Khayyam's Songs

Inset from Ṣādiq Hidāyat's Tarānah-hā-yi Khayyām, drawn by Darvīsh Naqqāsh ([Tihrān?]: Insishārāt-i Māh, [1982?]).

Hidāyat was the founder of Iranian literary modernity in prose, the novel-writing parallel to Nīmā Yūshīj the poet. However, unlike Nīmā, Hidāyat's view of modernity aligned more closely with that of the Pahlavi regime--anti-Islamic and anti-Arab, Hidāyat's modernity sought to recapitulate the Iranian past as singular and teleological, ending with a reconstituted ancient Iranian grandeur repurposed for the modern age. Hidāyat's project therefore included bringing pre-modern historical-mythical figures to life again. ʿUmar al-Khayyām (whose popularity had taken off in Europe following FitzGerald's translations in the 19th century) was a key personage for Hidāyat, who molded a version of a skeptical, rationalistic Khayyām to match his own anti-clericalism and Persian chauvinism.
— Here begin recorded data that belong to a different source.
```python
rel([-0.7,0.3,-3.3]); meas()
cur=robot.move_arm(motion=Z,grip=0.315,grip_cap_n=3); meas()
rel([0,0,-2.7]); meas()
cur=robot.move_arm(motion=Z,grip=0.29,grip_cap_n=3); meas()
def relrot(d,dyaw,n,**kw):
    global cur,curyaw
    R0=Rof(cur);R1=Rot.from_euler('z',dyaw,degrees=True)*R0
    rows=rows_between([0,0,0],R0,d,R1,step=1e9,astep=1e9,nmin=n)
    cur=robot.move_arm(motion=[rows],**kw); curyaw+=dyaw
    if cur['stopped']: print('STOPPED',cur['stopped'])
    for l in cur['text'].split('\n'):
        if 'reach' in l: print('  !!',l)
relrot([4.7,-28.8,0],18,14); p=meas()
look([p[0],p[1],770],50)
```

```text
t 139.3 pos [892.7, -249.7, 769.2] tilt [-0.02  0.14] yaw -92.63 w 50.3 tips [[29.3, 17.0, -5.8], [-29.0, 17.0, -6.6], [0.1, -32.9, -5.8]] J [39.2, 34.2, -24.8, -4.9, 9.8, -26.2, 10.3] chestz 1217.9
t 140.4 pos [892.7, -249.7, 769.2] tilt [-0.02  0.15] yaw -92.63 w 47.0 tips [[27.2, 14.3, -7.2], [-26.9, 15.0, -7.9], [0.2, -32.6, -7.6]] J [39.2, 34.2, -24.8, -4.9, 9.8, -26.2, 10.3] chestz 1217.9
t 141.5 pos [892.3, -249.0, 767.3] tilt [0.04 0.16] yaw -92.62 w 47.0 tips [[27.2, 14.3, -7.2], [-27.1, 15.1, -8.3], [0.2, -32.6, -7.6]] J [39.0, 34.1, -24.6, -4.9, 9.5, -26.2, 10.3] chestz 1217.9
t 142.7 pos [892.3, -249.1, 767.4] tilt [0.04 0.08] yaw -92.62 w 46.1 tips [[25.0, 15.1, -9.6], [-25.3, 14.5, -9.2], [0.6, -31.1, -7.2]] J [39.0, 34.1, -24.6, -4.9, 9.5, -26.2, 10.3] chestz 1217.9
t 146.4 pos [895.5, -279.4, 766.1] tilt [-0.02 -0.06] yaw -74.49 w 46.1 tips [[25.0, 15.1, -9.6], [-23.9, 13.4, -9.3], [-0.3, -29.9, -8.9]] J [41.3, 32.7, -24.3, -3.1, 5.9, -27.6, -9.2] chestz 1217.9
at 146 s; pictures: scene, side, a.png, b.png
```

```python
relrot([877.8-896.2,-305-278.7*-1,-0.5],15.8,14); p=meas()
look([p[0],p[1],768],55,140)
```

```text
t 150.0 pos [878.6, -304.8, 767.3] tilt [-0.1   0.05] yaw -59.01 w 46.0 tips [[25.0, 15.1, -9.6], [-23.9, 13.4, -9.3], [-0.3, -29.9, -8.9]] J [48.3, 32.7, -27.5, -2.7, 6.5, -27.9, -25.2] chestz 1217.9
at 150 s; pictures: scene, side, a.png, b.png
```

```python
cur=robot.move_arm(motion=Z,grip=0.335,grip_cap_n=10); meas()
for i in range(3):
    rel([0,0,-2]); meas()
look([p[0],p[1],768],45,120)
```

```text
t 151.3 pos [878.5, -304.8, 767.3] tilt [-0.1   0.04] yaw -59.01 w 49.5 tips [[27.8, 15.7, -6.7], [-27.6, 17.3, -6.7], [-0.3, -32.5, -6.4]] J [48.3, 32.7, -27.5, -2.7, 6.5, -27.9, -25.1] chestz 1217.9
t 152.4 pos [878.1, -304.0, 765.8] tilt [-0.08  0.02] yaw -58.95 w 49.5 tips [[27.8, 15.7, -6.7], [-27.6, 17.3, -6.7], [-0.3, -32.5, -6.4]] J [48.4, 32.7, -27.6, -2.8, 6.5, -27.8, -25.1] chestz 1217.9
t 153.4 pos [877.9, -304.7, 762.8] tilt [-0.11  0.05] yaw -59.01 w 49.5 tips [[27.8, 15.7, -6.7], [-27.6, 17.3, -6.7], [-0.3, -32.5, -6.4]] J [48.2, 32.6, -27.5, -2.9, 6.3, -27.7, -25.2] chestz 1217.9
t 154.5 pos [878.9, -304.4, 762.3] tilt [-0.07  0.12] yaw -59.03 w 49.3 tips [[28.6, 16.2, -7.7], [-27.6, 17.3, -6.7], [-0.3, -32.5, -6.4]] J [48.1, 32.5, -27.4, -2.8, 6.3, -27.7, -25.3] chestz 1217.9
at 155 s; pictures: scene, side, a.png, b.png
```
That our received version of Khayyām is most probably an historical fable cobbled together over time and ascribed with a whole corpus of Rubāʿiyyāt (four-line poems usually rhyming AABA) did figure into Hidāyat's reception, and he should be commended for at least considering the possibility of a mythical, a-historical idea of Khayyām the poet. (Khayyām the scientist might be another story.) We must also consider Hidāyat's troubled psychological disposition and racism when reading his version of Khayyām, whose verses he collected in this edition, reissued in 1982 in Tehran.